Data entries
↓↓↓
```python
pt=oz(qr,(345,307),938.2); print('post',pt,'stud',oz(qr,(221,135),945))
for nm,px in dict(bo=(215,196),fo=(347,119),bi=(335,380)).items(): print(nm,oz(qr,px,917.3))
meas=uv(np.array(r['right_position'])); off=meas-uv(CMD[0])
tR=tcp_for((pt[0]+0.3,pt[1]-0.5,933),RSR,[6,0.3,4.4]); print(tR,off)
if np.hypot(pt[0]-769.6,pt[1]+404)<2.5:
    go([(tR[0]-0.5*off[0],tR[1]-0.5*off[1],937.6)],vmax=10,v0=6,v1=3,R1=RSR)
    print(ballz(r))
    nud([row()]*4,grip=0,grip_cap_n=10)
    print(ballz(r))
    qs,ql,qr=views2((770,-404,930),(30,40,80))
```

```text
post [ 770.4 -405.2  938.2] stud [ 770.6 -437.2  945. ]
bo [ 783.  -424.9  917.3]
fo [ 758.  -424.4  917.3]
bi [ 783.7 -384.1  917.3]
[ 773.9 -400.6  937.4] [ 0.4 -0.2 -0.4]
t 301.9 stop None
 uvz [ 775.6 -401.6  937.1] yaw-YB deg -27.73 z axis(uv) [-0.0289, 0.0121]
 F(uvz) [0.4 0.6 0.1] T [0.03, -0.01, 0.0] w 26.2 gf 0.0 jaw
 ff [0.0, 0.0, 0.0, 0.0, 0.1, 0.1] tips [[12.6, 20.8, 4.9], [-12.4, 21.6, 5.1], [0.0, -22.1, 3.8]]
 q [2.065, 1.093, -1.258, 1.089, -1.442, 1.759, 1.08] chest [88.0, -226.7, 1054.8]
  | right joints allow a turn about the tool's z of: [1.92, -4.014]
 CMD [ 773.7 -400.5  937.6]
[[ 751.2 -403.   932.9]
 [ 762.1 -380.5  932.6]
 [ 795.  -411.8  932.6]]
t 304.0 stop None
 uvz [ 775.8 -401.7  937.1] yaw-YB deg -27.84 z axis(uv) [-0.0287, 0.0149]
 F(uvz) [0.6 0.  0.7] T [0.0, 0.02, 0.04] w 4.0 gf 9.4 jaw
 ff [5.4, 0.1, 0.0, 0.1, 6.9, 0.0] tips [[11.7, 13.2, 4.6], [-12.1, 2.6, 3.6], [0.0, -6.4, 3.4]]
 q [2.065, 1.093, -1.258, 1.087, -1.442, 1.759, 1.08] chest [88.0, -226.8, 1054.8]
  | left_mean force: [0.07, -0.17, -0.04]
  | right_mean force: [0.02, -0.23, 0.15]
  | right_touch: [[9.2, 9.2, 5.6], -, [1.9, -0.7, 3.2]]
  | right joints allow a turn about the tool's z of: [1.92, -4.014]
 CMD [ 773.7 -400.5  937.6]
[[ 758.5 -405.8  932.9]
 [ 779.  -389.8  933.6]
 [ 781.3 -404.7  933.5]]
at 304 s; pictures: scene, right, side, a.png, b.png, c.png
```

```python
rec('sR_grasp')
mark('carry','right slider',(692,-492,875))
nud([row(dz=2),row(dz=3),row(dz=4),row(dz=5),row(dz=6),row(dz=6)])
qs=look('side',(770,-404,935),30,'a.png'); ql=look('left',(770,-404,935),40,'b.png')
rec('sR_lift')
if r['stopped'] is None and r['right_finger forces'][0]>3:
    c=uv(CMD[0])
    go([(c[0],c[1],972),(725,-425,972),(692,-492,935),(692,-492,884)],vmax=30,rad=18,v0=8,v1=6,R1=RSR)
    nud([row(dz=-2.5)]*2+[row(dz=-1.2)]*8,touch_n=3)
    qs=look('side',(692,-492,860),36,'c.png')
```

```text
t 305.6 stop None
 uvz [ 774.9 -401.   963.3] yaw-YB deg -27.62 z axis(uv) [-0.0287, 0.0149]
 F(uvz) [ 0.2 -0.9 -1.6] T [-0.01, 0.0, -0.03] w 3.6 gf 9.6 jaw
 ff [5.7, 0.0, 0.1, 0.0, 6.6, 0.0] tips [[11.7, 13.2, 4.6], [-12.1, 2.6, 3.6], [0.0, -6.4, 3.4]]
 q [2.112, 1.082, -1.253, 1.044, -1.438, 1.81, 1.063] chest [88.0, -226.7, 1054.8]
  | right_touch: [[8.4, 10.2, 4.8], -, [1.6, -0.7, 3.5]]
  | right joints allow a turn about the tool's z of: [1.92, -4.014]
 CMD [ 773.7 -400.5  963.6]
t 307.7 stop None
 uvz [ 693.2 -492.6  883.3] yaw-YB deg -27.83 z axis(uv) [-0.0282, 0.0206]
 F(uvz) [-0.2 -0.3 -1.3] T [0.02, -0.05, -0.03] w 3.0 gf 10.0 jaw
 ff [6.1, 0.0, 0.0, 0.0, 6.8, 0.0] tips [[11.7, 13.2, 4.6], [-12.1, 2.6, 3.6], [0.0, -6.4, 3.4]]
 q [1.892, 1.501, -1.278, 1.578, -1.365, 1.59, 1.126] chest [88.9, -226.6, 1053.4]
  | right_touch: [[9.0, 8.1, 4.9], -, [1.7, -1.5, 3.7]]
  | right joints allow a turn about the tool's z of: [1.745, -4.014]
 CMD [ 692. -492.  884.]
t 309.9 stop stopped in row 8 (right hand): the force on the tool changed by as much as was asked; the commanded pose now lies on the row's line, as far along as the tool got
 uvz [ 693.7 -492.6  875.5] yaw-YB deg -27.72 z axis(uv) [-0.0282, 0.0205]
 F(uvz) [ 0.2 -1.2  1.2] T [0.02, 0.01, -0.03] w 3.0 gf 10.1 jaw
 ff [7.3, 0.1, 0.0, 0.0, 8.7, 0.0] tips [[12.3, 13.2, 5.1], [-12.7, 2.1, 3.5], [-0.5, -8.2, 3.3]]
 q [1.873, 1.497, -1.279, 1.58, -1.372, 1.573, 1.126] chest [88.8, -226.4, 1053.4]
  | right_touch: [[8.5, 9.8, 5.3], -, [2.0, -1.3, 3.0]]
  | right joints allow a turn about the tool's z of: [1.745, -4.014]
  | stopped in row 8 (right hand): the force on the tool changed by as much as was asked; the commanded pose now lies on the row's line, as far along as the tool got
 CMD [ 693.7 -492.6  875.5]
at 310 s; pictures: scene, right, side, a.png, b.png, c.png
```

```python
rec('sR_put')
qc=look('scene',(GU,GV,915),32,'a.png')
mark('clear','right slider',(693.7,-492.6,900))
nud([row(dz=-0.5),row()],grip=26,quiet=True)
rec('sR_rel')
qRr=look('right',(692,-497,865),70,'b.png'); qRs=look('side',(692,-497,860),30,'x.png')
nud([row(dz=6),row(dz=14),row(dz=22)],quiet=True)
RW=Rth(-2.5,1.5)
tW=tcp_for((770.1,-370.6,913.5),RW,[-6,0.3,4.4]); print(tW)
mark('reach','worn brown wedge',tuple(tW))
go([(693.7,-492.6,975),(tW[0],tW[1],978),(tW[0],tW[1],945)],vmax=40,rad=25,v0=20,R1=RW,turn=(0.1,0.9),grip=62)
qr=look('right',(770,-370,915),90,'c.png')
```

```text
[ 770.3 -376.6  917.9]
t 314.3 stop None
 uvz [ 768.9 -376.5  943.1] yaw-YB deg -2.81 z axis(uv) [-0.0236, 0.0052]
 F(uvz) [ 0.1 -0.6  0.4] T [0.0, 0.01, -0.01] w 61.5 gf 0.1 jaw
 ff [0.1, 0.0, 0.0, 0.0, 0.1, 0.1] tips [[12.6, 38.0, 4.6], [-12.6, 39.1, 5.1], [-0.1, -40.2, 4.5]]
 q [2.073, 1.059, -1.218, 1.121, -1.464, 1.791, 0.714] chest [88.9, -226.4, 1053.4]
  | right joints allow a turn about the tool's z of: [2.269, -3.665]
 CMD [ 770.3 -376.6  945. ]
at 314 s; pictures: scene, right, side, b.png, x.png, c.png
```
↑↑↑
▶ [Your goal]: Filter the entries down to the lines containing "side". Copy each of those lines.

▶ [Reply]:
at 304 s; pictures: scene, right, side, a.png, b.png, c.png
qs=look('side',(770,-404,935),30,'a.png'); ql=look('left',(770,-404,935),40,'b.png')
    qs=look('side',(692,-492,860),36,'c.png')
at 310 s; pictures: scene, right, side, a.png, b.png, c.png
qRr=look('right',(692,-497,865),70,'b.png'); qRs=look('side',(692,-497,860),30,'x.png')
at 314 s; pictures: scene, right, side, b.png, x.png, c.png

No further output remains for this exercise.